Die Gegenwart der Erinnerung: Werke von Dieter Zirkel in der Graphothek
Die Graphothek der Ostfriesischen Landschaft erhält Teile des Nachlasses von Dieter Zirkel
Die Graphothek der Ostfriesischen Landschaft hat Anfang Oktober 2025 Teile des künstlerischen Nachlasses von Dieter Zirkel (1940–2025) übernommen. Übergeben wurde die Schenkung von seiner Witwe Ingrid Zirkel im Wohnhaus des Künstlers in Wagenfeld. Entgegengenommen wurde sie von Dr. Welf-Gerrit Otto, dem Leiter der Kulturagentur der Ostfriesischen Landschaft, der die Graphothek gemeinsam mit einem Team engagierter Ehrenamtlicher betreut. Otto dankte der Witwe herzlich für die großzügige Übereignung, die das Werk Zirkels dauerhaft in der Region verankert und für die Öffentlichkeit zugänglich macht.

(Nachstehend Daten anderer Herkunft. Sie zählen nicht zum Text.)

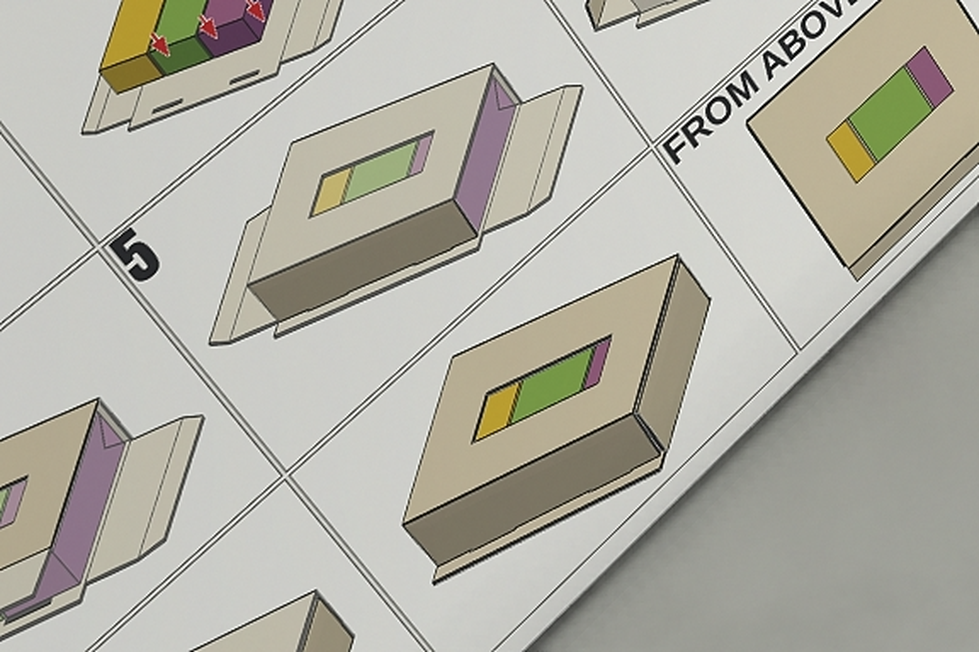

Ein Künstler zwischen Tradition und Zeitdiagnose
Dieter Zirkel, 1940 in Hannover geboren, studierte nach seiner Schulzeit an der Hochschule für Bildende Künste in Braunschweig. Dort erhielt er eine fundierte Ausbildung in Malerei und Grafik, die sein gesamtes Schaffen prägte. Bereits früh entwickelte er eine eigenständige Bildsprache, die sich zwischen realistischen und expressiven Ausdrucksformen bewegte. Neben seiner Tätigkeit als freischaffender Künstler war Zirkel auch als Kunsterzieher tätig, wodurch er Generationen von Schülerinnen und Schülern mit der Kunst in Berührung brachte.

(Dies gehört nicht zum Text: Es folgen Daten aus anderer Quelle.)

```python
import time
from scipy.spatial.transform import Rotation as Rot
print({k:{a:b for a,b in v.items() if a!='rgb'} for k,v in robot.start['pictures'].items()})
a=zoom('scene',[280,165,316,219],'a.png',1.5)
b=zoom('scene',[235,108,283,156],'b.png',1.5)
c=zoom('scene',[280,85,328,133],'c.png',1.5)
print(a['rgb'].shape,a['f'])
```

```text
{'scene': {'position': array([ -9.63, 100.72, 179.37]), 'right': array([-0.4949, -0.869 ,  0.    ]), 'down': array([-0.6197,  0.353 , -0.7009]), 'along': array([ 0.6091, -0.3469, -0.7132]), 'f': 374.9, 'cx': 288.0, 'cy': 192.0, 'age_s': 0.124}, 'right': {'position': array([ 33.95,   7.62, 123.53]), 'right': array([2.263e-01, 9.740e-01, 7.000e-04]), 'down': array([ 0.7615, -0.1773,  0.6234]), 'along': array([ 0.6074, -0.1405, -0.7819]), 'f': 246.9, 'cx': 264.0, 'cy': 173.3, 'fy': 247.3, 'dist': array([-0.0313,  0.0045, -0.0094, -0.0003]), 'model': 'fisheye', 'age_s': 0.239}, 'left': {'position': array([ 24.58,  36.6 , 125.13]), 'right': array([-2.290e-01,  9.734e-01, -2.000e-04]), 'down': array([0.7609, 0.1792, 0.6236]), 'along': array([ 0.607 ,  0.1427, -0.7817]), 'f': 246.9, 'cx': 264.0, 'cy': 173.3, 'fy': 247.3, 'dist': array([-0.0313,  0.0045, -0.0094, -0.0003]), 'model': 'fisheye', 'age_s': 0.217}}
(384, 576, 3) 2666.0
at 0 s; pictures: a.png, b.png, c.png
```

Seine Arbeiten wurden in zahlreichen Ausstellungen gezeigt, unter anderem im Kunstverein Norden, der ihm 2011 eine umfassende Schau widmete. Zirkel erhielt im Laufe seiner Karriere verschiedene Auszeichnungen, die seine Bedeutung als Künstler der Region unterstrichen.
Themen und Bildsprache
Zirkel war ein genauer Beobachter seiner Umwelt. Seine Werke reichen von Landschaftsdarstellungen über Stadtansichten bis hin zu grafischen Zyklen, die gesellschaftliche Entwicklungen kritisch reflektieren. Besonders eindrucksvoll sind seine dystopischen Landschaften, die eine zerstörte, von Krisen gezeichnete Welt zeigen. Diese Bilder wirken heute aktueller denn je: Sie verweisen auf ökologische Bedrohungen, gesellschaftliche Verwerfungen und die Fragilität menschlicher Zivilisation.
Zirkel gelingt es in seinen Arbeiten, eine „Atmosphäre der Bedrohung“ zu erzeugen, die zugleich von künstlerischer Präzision und ästhetischer Kraft getragen wird. Seine Kunst hat dadurch nichts von ihrer Relevanz eingebüßt – im Gegenteil: Gerade in Zeiten globaler Krisen wirken seine Werke wie eine eindringliche Mahnung und zugleich als künstlerische Zeitdiagnose. 1988 schriebt er anlässlich einer Ausstellung:
„Die Themen meiner Malerei werden unvermeidlich beeinflußt durch die ständige Konfrontation mit flächendeckenden Zerstörungen unseres Planeten, mit psychischen und physischen Verwüstungen der Menschheit – entstanden und fortwährend entstehend durch einen nur quantitativ ausgerichteten Fortschritts-glauben, ein homozentrisches Weltbild, in dem Terra, Flora und Fauna eine lediglich dienende, Materie liefernde Funktion zugebilligt wird, durch eine zur Perversion gesteigerte Gewinnmaximierung, kurz – eine Summierung von Fehlentwicklungen, die dem endgültigen Massen-Suizid der Spezies homo sapiens den Weg ebnet.“ (Quelle)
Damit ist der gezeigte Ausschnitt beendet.